The Next Generation of ERP
The New Reality for Customer Engagement
Focusing on Business Flexibility
CIOs who implement ERP applications today want systems that provide business flexibility. "Early on, the ERP philosophy was to make sure your business worked around the software, but I don't think that model was very successful," says Brad Manning, CIO at Quaker Chemical, a Conshohocken, Pa., chemicals manufacturer. "The evolution of ERP is to move toward being more flexible and dynamic so you can configure the systems around your business."
Quaker began using ERP in 2001, when it deployed EnterpriseOne XE from JD Edwards (now part of Oracle) to replace an old order-management system that wasn't keeping up with its growth and global expansion and wasn't providing visibility into business operations. One reason EnterpriseOne was chosen was because it was supported on Quaker's IBM AS/400 platform.
Manning has been pleased with the ERP system, which it uses for design-to-manufacture, order-to-cash, order entry, accounting, purchasing, research and development, and procurement applications. However, this year Quaker plans to upgrade to the latest version, EnterpriseOne 8.12, primarily to gain greater systems performance and business flexibility.

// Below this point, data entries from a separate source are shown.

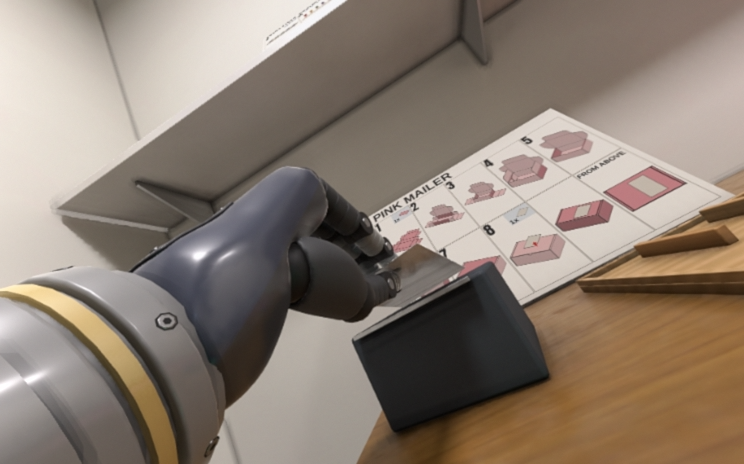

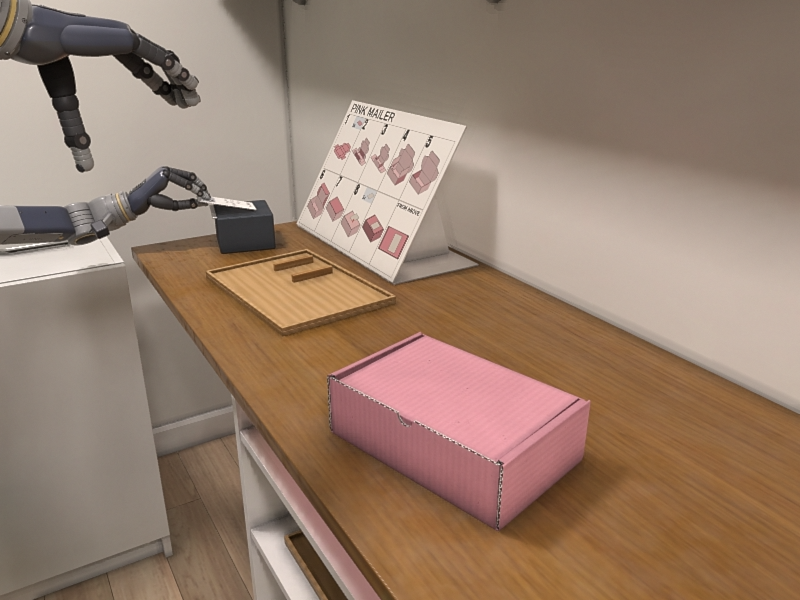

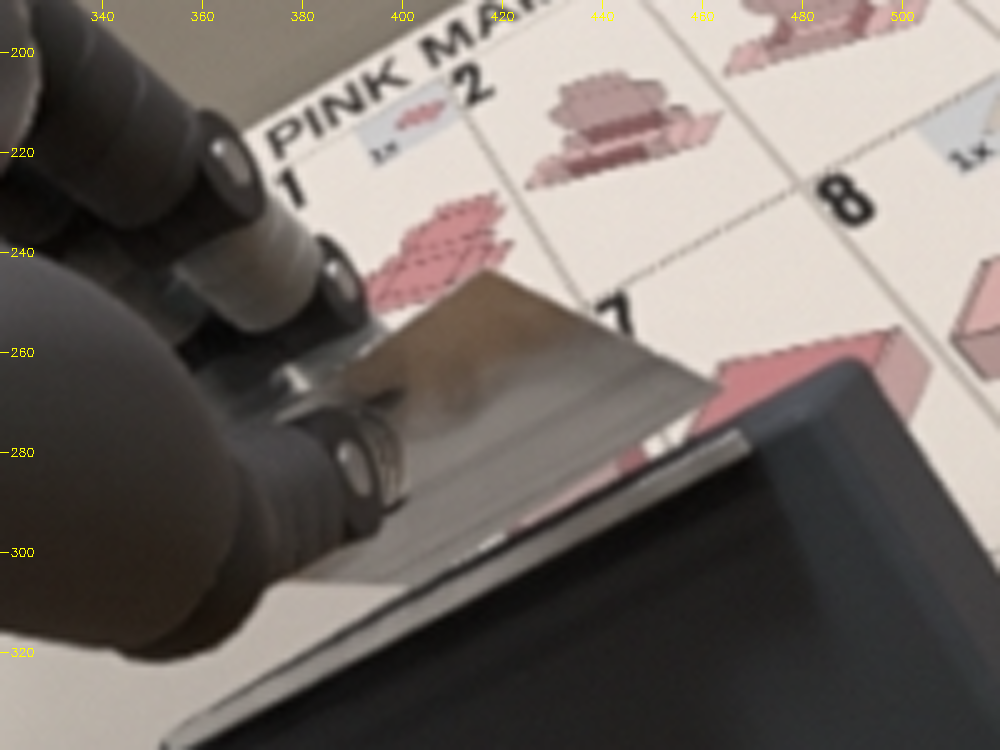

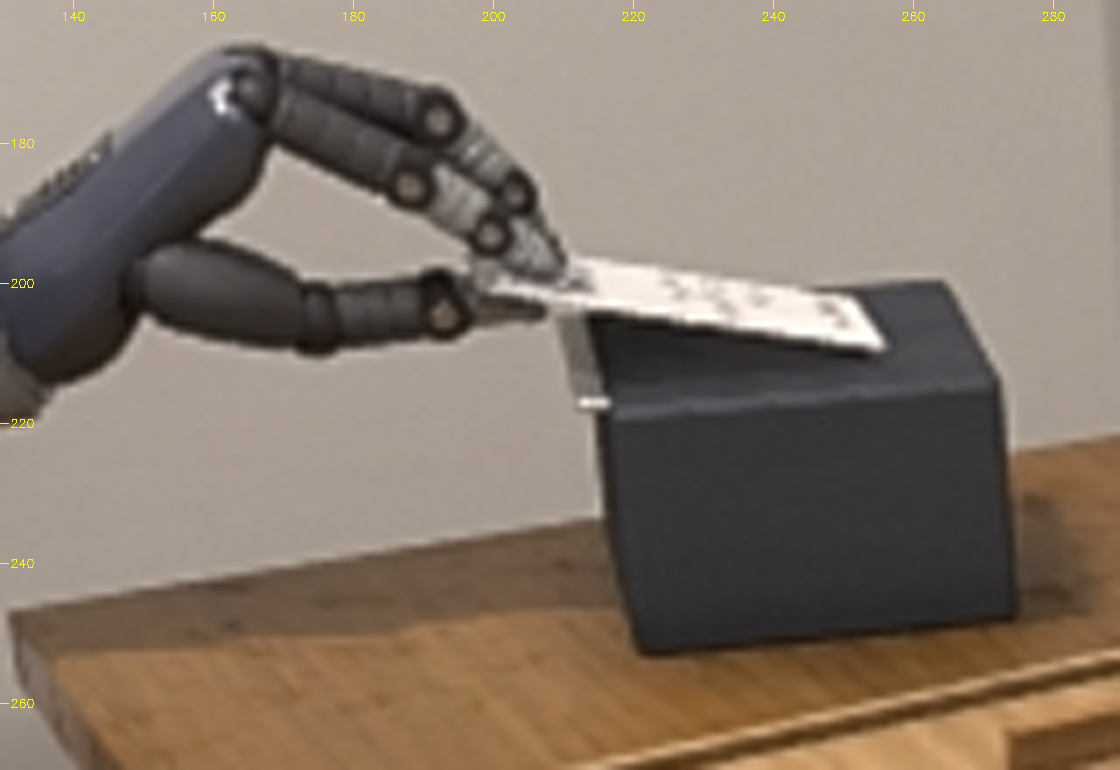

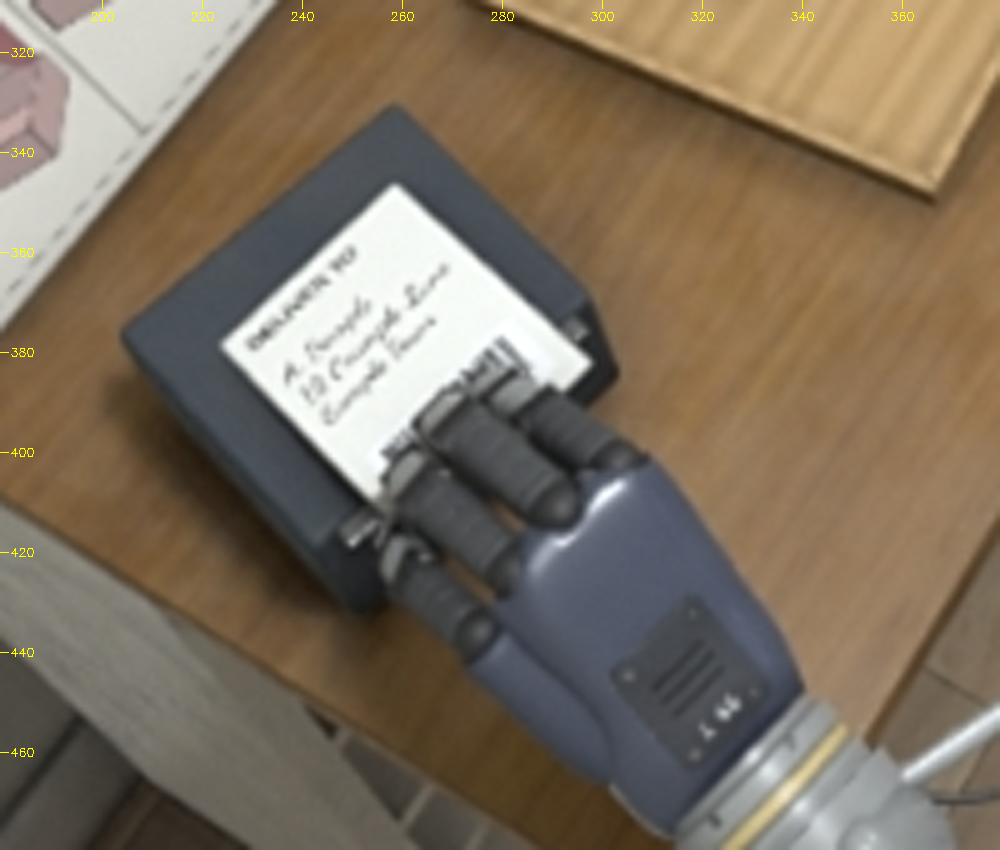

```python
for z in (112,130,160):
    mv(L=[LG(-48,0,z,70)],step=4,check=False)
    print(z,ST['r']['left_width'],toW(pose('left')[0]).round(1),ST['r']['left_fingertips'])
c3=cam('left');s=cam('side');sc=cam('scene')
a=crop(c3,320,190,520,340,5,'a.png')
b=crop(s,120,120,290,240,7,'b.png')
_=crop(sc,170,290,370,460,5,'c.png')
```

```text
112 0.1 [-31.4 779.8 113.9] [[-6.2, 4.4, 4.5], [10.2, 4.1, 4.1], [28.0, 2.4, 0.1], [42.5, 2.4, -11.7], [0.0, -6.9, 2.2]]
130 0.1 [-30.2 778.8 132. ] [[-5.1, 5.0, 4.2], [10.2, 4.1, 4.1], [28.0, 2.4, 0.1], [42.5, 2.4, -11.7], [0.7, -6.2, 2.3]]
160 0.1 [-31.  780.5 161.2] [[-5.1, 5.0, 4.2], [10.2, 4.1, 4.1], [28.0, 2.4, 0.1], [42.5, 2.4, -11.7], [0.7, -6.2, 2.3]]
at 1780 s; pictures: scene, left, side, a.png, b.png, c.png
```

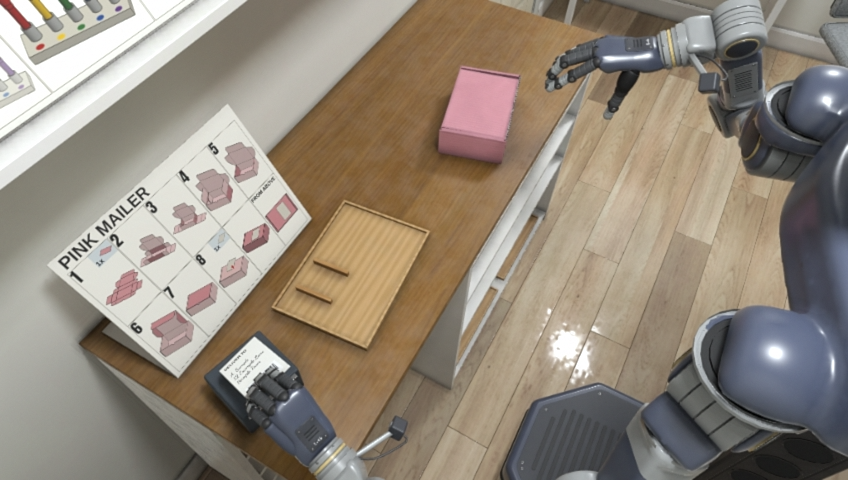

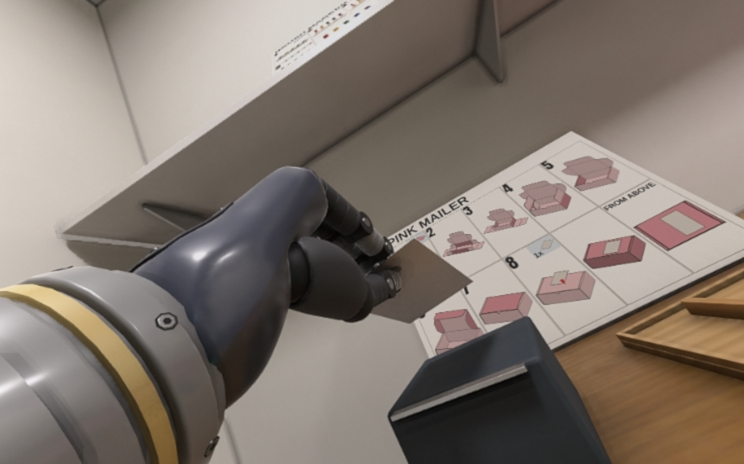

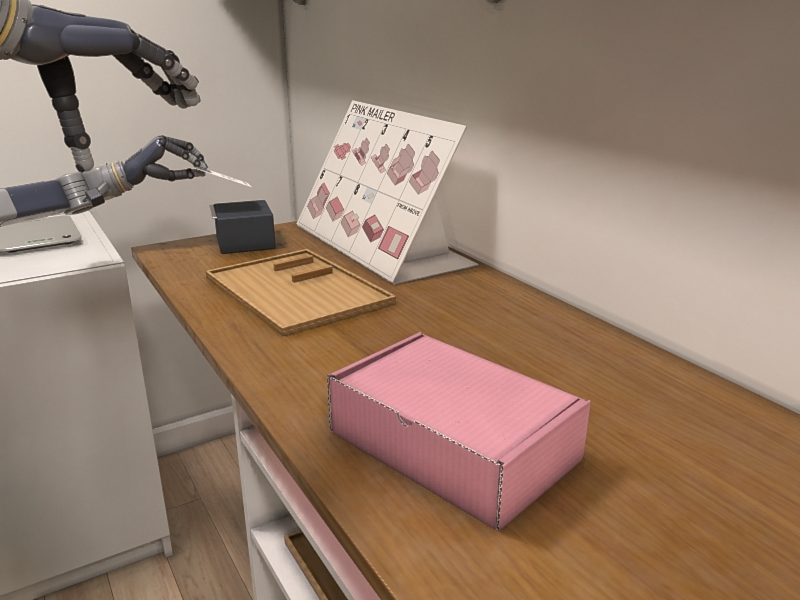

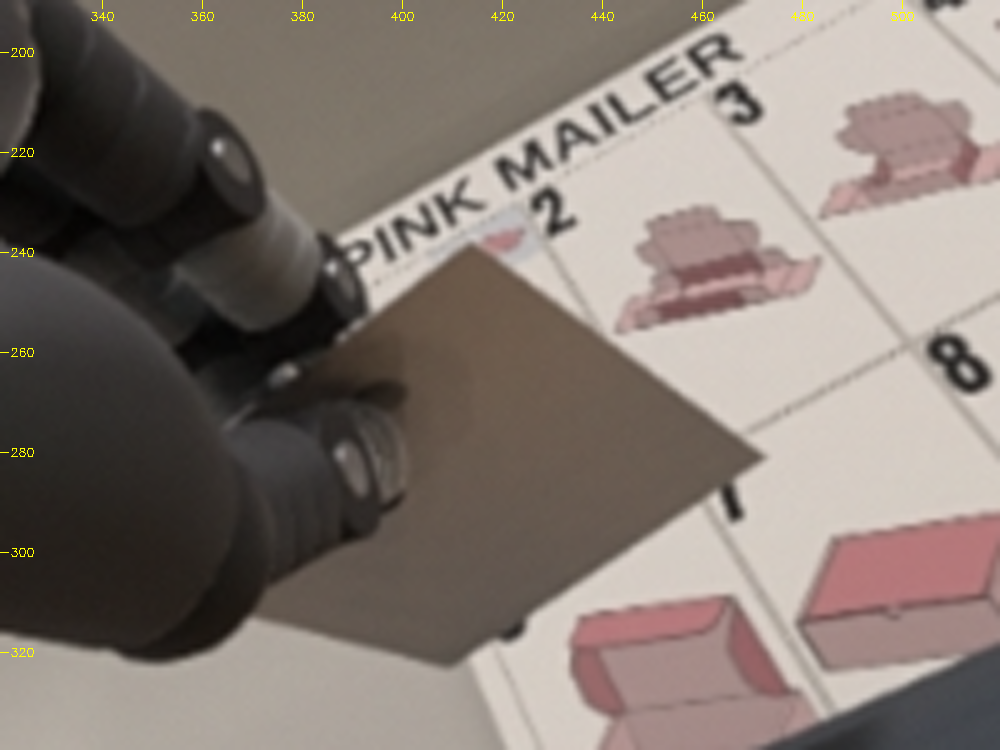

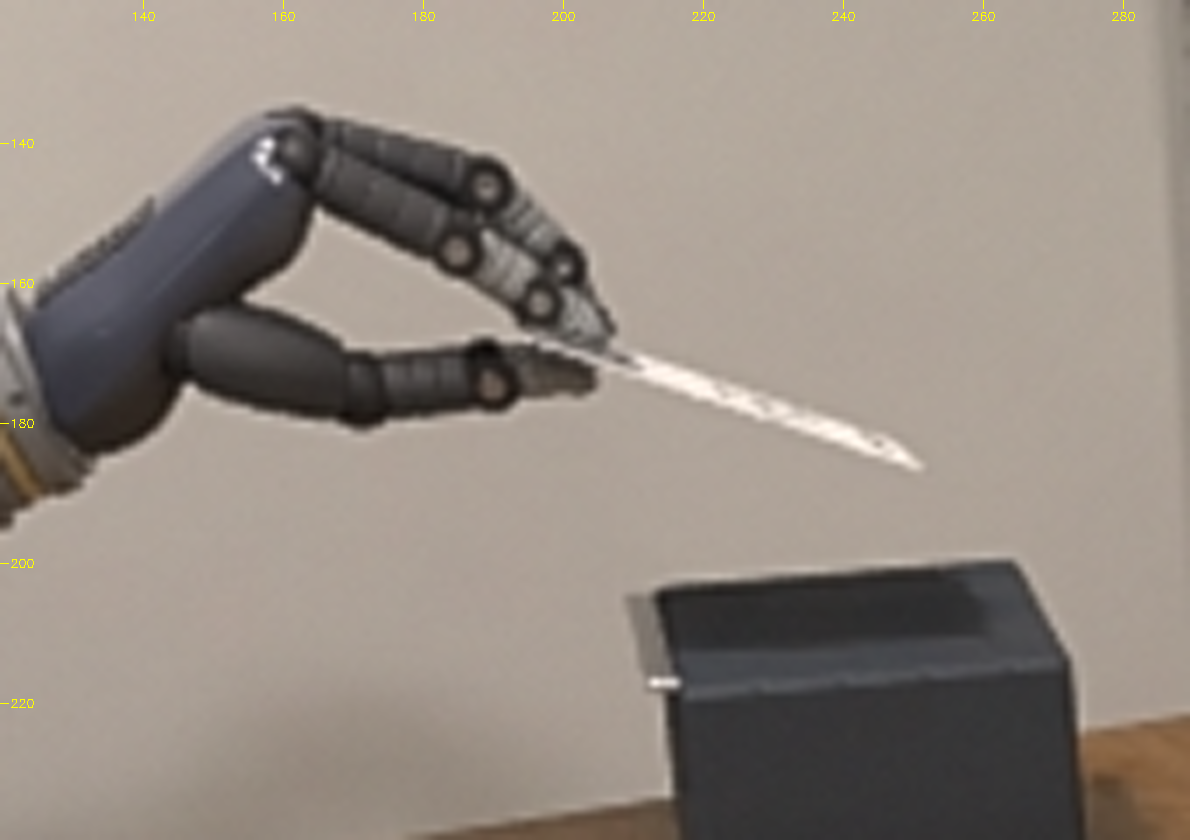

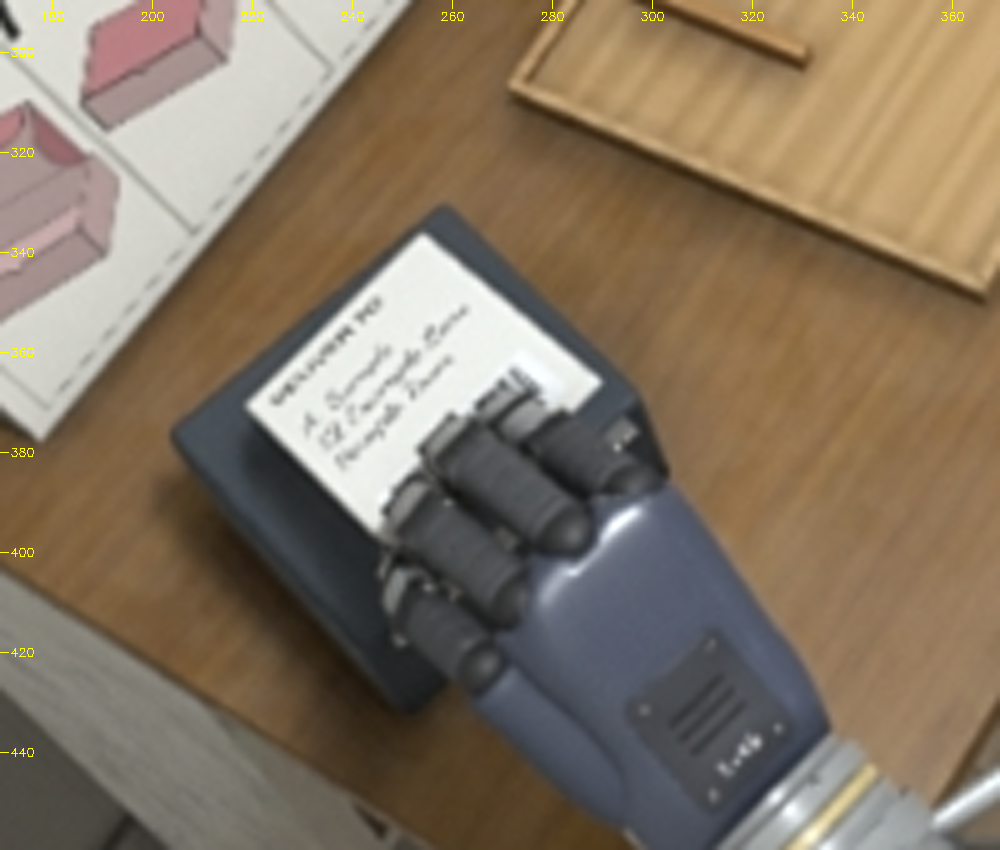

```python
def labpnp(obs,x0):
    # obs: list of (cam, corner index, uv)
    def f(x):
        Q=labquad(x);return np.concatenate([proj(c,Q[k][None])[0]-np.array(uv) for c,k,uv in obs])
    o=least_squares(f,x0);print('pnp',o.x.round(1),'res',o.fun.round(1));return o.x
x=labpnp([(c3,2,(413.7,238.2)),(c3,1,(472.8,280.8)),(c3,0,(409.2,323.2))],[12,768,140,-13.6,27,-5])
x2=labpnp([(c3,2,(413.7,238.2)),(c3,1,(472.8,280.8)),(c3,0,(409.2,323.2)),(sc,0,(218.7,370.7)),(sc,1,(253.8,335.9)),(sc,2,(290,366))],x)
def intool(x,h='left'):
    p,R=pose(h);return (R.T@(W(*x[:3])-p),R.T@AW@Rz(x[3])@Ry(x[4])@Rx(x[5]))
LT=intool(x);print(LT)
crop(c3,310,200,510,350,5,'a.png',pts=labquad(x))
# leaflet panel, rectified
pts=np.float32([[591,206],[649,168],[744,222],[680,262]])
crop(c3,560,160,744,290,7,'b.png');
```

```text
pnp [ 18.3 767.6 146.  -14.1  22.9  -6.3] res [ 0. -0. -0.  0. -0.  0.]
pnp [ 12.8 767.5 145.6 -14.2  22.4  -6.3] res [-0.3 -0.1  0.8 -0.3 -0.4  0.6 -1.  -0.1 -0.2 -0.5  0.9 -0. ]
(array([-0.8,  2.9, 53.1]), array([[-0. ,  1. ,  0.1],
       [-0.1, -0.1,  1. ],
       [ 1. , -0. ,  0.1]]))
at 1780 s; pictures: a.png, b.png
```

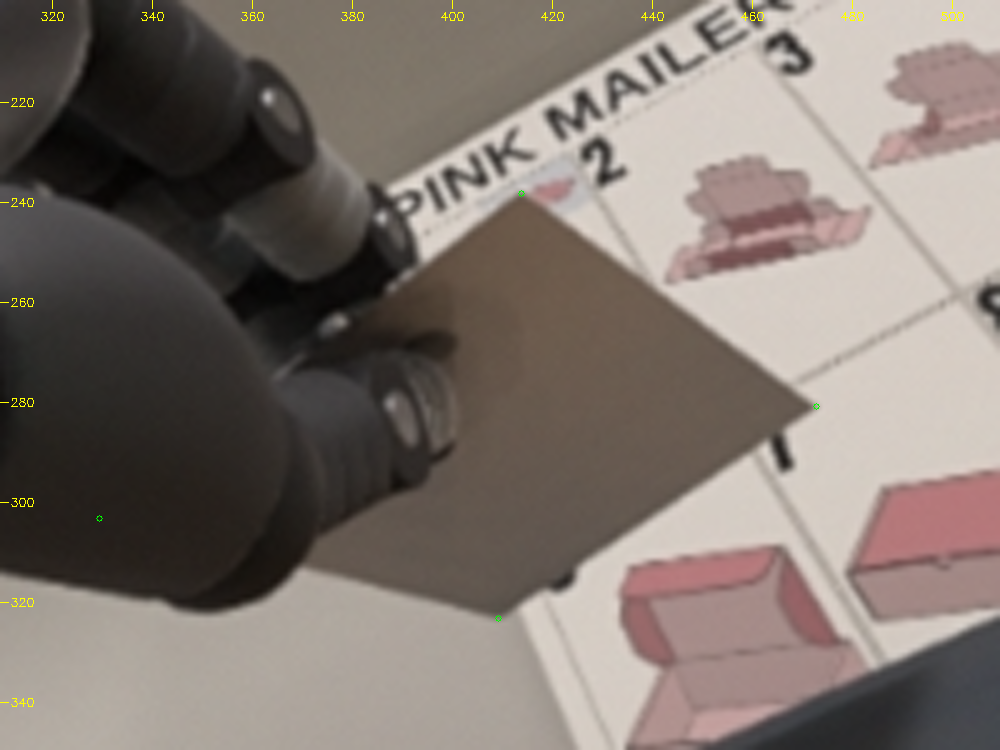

XE was the first Web-enabled offering from JD Edwards, but performance and ease of use weren't optimized. The system has since been re-engineered with those improvements in mind. Quaker now wants greater stability. "We have pushed XE beyond its limits, and every time we roll it out to a new site, the stability gets worse, and we end up with more data problems," Manning says. The upgraded ERP system will allow Quaker to take advantage of new capabilities, such as e-commerce and customer self-service features.